The number of microstates in a given macrostate is given by \begin{equation} \Omega = \frac{N!}{\prod_{i}^r n_{i}!} \end{equation}

We want to maximize this and for ease of notation, we work with $\ln\Omega$ and we use Stirling's approximation ($\ln x! = x\ln x - x$) to obtain \begin{equation} \ln\Omega = N\ln N - N - \sum_{i}^{r}n_i\ln n_i - n_i \end{equation}

Maximizing this function subject to the constraints $\sum_{i}^{r}n_i = N$ and $\sum_{i}^{r}E_i n_i = E$ is a classic Lagrange multiplier problem. We represent the undetermined multipliers to be $\alpha$ and $\beta$ for the two constraints and obtain \begin{align} \frac{\partial\ln\Omega}{\partial n_i} &= \alpha\frac{\partial n_i}{\partial n_i} + \beta\frac{\partial E_i n_i}{\partial n_i} \\ \nonumber \ln n_i &= \alpha + \beta E_i \\ \nonumber \therefore n_i &= e^{\alpha}e^{\beta E_i} \end{align}

Now, we use the first constraint equation to determine $\alpha$. We get \begin{align} \sum_i^r n_i &= N \\ \nonumber \sum_i^r e^{\alpha}e^{\beta E_i} &= N \\ \nonumber e^\alpha &= \frac{N}{\sum_i^re^{\beta E_i}} \\ \nonumber e^\alpha &= \frac{N}{Z} \end{align}

We have introduced the partition function, $Z=\sum_i^re^{\beta E_i}$ in the last line. Next, we have the second constraint equation that determines $\beta$ \begin{align} \sum_i^r E_i n_i &= E \\ \nonumber \frac{\sum_{i}^{r} E_i e^{\beta E_i}}{\sum_i^r e^{\beta E_i}} &= \frac{E}{N} \\ \nonumber \end{align}

I'm assuming I should somehow connect $E$ with $T$ so let's say $E=Nk_B T$. Then we have \begin{align} \frac{N}{Z}\frac{\partial Z}{\partial\beta} &= E \\ \frac{\partial\ln Z}{\partial\beta} &= k_B T \end{align}

How do I get to $\beta = -\frac{1}{k_B T}$ here? Notice that this derivation requires an extra minus sign compared to the usual definition of $\beta$ and this should come out naturally too, shouldn't it?

Answer 1

I shall try to explain my understanding of how this problem should be solved. First, I agree with your derivation of
$$ n_i = N e^{\beta E_i}/Z, \qquad (1) $$ where $$ Z = \sum_{j=1}^r e^{\beta E_j} \qquad (2) $$ and $\beta$ is obtained from equation $$ \frac{E}{N} = \frac1Z \sum_{i=1}^r E_i e^{\beta E_i}. \qquad (3) $$ We can make a conclusion now, that $n_i$ and $\beta$ depend on $E$ and $N$.
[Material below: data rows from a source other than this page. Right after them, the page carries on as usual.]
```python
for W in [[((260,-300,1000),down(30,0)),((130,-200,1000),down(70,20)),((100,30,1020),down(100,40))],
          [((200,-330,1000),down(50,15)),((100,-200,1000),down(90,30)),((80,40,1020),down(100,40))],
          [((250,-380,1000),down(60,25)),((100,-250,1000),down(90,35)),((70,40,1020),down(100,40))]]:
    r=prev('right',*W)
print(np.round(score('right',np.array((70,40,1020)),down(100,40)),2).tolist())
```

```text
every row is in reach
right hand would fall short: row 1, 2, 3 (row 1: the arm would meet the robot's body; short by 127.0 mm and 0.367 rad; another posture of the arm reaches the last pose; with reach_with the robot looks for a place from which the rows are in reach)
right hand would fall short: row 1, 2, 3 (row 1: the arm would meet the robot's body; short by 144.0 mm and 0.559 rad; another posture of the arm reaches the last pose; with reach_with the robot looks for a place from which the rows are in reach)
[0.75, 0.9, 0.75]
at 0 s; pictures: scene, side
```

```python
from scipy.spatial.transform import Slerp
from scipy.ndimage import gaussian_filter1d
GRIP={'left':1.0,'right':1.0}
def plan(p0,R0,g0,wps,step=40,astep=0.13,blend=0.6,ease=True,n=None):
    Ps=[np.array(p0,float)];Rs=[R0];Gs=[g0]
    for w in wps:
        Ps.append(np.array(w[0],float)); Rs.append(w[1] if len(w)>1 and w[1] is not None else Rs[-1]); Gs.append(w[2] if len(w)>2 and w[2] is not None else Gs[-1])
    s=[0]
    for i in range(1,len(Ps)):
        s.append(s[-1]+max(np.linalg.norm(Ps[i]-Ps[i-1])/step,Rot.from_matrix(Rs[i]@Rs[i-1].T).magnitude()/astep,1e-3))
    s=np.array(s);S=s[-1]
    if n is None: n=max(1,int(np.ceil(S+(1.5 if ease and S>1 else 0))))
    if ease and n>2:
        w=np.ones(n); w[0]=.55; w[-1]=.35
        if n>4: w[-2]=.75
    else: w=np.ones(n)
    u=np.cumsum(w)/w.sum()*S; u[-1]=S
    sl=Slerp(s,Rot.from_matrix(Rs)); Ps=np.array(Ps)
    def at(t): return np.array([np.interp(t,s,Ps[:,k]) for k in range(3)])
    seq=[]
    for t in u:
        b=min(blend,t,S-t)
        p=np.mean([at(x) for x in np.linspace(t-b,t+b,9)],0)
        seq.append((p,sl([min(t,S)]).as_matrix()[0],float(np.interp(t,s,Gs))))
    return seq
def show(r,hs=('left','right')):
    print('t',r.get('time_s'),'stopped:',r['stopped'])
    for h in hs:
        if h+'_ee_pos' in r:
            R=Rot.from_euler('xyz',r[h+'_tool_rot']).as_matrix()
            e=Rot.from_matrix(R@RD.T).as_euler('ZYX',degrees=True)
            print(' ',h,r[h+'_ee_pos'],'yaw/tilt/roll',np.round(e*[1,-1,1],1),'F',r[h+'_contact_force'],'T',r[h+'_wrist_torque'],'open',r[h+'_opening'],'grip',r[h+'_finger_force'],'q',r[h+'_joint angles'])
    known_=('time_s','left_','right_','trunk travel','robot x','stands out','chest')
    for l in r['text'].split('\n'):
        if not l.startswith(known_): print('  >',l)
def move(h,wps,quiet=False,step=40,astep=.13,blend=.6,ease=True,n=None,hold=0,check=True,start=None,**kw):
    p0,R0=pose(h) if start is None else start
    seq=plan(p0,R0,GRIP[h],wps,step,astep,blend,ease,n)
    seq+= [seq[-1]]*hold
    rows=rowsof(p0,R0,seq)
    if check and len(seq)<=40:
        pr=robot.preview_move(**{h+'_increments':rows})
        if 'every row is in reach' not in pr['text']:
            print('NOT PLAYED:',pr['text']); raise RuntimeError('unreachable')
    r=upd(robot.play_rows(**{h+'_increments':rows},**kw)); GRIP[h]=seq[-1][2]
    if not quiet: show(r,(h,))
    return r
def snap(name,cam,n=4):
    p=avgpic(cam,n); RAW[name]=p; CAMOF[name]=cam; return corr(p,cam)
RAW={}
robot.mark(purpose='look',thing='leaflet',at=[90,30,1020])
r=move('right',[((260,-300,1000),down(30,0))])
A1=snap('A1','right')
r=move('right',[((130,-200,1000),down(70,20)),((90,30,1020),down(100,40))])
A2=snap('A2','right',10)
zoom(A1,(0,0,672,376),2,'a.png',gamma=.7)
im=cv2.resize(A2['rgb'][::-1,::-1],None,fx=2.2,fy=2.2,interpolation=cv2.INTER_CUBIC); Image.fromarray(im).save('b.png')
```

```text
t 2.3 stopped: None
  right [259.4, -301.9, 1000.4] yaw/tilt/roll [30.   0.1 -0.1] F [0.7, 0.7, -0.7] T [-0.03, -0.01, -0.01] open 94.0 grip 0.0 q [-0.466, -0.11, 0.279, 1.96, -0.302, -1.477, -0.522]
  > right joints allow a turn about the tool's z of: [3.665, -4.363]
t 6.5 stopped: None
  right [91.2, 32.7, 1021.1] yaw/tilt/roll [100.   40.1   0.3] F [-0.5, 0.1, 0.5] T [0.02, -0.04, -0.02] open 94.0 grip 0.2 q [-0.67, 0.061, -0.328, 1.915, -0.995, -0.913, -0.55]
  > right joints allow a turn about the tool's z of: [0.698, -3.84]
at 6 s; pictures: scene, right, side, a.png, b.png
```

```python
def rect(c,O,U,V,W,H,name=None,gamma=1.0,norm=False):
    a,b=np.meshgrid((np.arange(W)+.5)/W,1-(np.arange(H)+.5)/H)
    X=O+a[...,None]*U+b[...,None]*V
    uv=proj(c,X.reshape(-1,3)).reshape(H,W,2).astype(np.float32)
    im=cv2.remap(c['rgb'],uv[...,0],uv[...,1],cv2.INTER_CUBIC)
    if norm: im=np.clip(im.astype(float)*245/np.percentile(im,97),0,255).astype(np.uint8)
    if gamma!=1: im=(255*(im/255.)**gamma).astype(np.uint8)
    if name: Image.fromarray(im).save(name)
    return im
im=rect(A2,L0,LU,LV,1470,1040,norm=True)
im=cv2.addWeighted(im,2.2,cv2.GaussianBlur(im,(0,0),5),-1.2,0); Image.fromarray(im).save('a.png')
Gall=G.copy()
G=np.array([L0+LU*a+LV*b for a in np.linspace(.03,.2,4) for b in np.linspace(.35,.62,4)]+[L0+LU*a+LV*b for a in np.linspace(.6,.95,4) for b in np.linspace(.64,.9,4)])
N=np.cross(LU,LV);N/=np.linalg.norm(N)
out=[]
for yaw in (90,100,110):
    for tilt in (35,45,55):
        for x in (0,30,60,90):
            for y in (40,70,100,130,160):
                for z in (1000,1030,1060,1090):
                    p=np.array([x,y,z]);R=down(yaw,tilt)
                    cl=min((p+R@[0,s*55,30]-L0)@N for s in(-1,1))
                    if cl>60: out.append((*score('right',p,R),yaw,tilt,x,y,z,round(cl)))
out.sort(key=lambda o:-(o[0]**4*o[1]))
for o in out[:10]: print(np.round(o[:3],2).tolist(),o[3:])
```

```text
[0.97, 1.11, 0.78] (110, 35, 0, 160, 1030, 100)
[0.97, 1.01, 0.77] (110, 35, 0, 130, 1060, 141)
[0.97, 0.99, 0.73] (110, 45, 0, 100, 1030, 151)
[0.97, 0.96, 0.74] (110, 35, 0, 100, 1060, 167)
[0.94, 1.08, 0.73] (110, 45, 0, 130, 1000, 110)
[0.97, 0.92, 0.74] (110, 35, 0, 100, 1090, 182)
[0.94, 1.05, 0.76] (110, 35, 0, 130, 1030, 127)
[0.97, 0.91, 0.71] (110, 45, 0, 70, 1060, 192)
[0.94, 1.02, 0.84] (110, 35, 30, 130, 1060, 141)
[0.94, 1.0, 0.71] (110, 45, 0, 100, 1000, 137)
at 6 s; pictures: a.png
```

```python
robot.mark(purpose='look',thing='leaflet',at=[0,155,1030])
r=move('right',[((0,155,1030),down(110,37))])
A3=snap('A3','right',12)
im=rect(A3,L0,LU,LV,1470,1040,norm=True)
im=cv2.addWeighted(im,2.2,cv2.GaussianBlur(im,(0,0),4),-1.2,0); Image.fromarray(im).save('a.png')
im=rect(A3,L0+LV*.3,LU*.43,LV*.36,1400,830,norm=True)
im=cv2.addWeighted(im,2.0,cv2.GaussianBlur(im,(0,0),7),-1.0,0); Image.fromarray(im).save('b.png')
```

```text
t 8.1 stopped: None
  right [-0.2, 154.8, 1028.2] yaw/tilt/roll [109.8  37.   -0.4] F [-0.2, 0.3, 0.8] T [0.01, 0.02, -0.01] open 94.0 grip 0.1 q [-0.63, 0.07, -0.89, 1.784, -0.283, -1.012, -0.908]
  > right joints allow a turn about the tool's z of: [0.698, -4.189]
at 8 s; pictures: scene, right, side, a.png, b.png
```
Our goal is to show that we have Gibbs distribution for $n_i$ and $\beta$ is equal to $-1/k_BT$. How can we relate $\beta$ and $T$? The only way I know is to use the following thermodynamic relation: $$ \frac1T = \left(\frac{\partial S}{\partial E}\right)_N, \qquad (4) $$ To obtain $S$ as a function of $E$ and $N$, we shall use Boltzmann's formula $$ S = k_B\log\Omega. $$ Then $$ S = S_0(N) -k_B\sum_{i=1}^r n_i\log(n_i/e). \qquad (5) $$ here $n_i$ depend on $E$ and $N$. Variation of $S$ induced by variations of $E$ and $N$ can be expressed through variations of $n_i$: $$ \delta S = S_0'(N)\sum_{i=1}^r \delta n_i - k_B\sum_{i=1}^r\delta n_i \log(n_i). \qquad (6) $$ Here $\delta n_i$ are expressed in terms of $\delta E$ and $\delta N$ in a somewhat cumbersome way. Substitution of (1) into (6) gives $$ \delta S = -k_B\beta\sum_{i=1}^r E_i\delta n_i + \mbox{"smthng"}\sum_{i=1}^r \delta n_i. \quad (8) $$ Obviously, $\delta n_i$ satisfy equations: $$ \sum_{i=1}^r \delta n_i = \delta N, \qquad \sum_{i=1} E_i \delta n_i = \delta E.\quad (9) $$ Then (8) and (9) give $$ \delta S = -k_B\beta\delta E + \mbox{"smthng"}\delta N. \quad (10) $$ The last equation gives $$ \left(\frac{\partial S}{\partial E}\right)_N = -k_B\beta. \quad (11) $$ At last, (11) and (4) give: $$ \beta = -\frac1{k_BT}. $$

Update. My explanation just demonstrates the statement of @higgsss's comment.

Answer 2

First of all, I think the number of microstates should be

$$\Omega=\frac{N!}{\Pi_in_i!}$$

$$\ln\Omega=\ln N! -\ln\Pi_in_i! $$

We have

$$\ln(\Pi_i x_i)=\sum_i\ln x_i $$ So

$$\ln\Omega=N\ln N -\sum_i\ln n_i! -N=N\ln N -\sum_i n_i\ln n_i+\sum_i n_i - N$$ $$\ln\Omega=N\ln N-\sum_i n_i\ln n_i$$ Otherwise I have no idea how did you simplify this: $$\ln (\sum n_i!)$$

Or what is that supposed to mean. Check this out as to why I write $\Omega$ like that.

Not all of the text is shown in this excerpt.